4. If a delay is genuinely required, use a non-zero delay
Using 0 often lands on edge-case scheduling paths. A tiny positive delay can avoid implementation-specific zero-delay handling:
// Conceptual JavaScript example
setTimeout(runLater, 1);
// Conceptual Rust async example
sleep(Duration::from_millis(1)).await;
This is not a correctness primitive either, but it can eliminate regressions caused specifically by 0ms timer normalization.
5. Refactor polling loops that depend on next-tick retries
A common anti-pattern looks like this:
async fn wait_until_ready() {
loop {
if is_ready() {
break;
}
sleep(Duration::from_millis(0)).await;
}
}
Prefer event-driven wakeups:
use futures::channel::Notify;
use std::sync::Arc;
struct State {
ready: bool,
notify: Arc<Notify>,
}
async fn wait_until_ready(state: Arc<State>) {
while !state.ready {
state.notify.notified().await;
}
}
The exact type may differ in your runtime, but the design principle is the same: signal readiness explicitly instead of polling via a zero-delay timer.
6. Add a regression test that validates ordering assumptions
Create a test that reproduces the old and new behavior around timers, futures, and callbacks. For example, verify that your code no longer relies on a timer firing before another async path:
#[test]
fn does_not_depend_on_zero_delay_timer_order() {
// Pseudocode:
// 1. Schedule a zero-delay timer.
// 2. Schedule a future wake or promise continuation.
// 3. Assert the application logic succeeds regardless of which runs first.
assert!(true);
}
The goal is not to assert a specific global event-loop order.
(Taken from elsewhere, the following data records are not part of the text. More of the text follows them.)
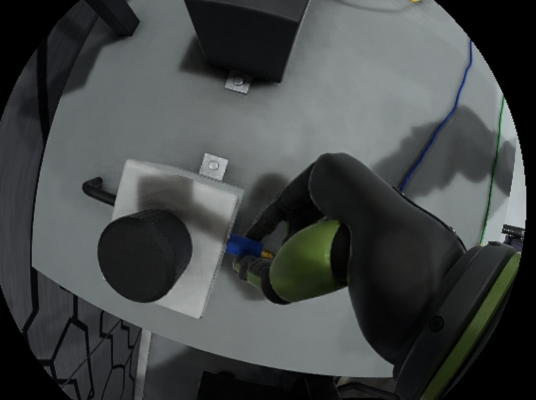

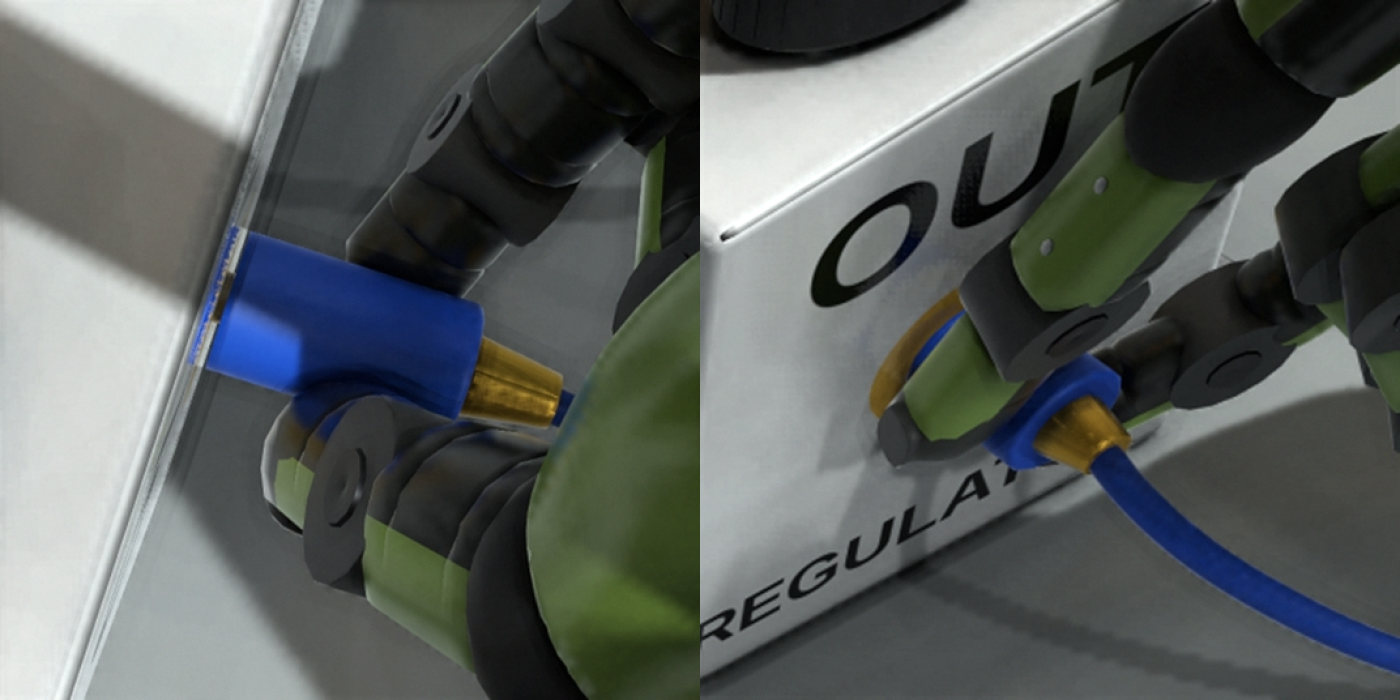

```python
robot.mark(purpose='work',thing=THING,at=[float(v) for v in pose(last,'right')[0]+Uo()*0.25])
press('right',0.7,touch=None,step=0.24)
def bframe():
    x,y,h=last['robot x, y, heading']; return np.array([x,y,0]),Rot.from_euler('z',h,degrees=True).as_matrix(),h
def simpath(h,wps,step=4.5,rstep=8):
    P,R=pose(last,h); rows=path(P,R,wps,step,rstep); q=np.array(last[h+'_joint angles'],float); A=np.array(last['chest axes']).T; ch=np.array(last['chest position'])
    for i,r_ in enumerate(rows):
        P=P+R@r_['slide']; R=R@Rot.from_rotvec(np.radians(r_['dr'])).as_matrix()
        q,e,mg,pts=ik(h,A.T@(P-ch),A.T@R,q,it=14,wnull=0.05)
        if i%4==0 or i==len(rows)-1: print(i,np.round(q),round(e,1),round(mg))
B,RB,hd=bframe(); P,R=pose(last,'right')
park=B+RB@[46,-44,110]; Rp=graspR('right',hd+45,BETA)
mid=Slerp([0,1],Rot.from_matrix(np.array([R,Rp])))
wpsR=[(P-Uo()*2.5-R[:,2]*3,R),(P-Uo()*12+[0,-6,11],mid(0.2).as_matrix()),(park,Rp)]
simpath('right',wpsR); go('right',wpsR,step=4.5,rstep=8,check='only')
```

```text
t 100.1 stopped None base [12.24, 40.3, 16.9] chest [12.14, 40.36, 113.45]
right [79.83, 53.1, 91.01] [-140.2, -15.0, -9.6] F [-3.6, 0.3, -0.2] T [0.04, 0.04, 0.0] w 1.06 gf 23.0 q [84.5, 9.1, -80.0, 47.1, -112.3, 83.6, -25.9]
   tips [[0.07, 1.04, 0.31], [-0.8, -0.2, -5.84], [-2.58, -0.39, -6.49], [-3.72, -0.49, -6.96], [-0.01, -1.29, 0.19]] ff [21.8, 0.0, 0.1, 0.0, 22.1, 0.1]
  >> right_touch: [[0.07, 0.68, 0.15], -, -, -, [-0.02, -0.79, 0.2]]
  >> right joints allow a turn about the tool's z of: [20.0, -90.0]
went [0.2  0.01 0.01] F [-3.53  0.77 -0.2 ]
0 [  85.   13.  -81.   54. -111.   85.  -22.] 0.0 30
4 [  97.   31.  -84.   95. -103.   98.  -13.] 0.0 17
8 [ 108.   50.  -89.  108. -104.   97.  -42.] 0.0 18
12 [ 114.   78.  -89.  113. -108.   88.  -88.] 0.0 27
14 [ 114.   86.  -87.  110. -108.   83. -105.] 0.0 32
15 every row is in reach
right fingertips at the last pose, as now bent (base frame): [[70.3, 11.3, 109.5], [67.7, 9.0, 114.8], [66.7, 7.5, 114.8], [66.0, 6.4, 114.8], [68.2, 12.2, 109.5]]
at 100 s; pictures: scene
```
The goal is to assert that your application remains correct under either legal ordering.
7. If needed, bisect and pin the runtime while patching
If production is impacted, temporarily pin to v44 while you remove assumptions tied to zero-delay scheduling. Then confirm the fix against v45 and later. If you can produce a minimal repro, attach it to the issue so maintainers can verify whether the behavior change was intentional or a true regression.
Common Edge Cases
- Promise/microtask interference: if a callback scheduled with promises suddenly runs before your timer, code that previously looked sequential may race.
- Nested timers: repeated
setTimeout(0)chains can be clamped or deprioritized differently after upgrade. - Background tab or throttled environment: browser-like hosts may aggressively throttle timers, making zero-delay assumptions fail even harder.
- Busy event loop: heavy CPU work can postpone timers long enough to expose missed wakeups or stale shared state.
- Cross-boundary async code: Rust futures, JS promises, and WASM callbacks may each use different queues, so observed order can shift by runtime version.
- Tests that accidentally encode timing guarantees: flaky tests often pass in one version and fail in another because they were asserting scheduler behavior rather than application behavior.
FAQ
Is this really a timer bug, or just my code relying on undefined behavior?
It can be either, but in most cases the upgrade exposed reliance on unspecified scheduling behavior. If your logic requires a zero-delay timer to run before another async mechanism, the code is fragile even if v44 happened to make it work.
Why did zero-delay timers work before v45?
Because event-loop behavior often appears stable until an internal scheduler change alters queue ordering, fairness, or timer clamping. v44 may have consistently favored the path your code depended on; v45 no longer does.
What is the best long-term fix for async WASM code using wstd?
Use explicit async coordination such as notifications, channels, or runtime-provided yield primitives. Treat timers as delays, not as synchronization guarantees. That makes the code resilient across runtime upgrades.
The key takeaway is straightforward: do not use zero-delay timers as a correctness mechanism. In v45, the scheduler is likely revealing a latent ordering bug. Once you replace timer-driven coordination with explicit signaling or runtime-supported yielding, the regression disappears and your async WASM code becomes far more stable across versions.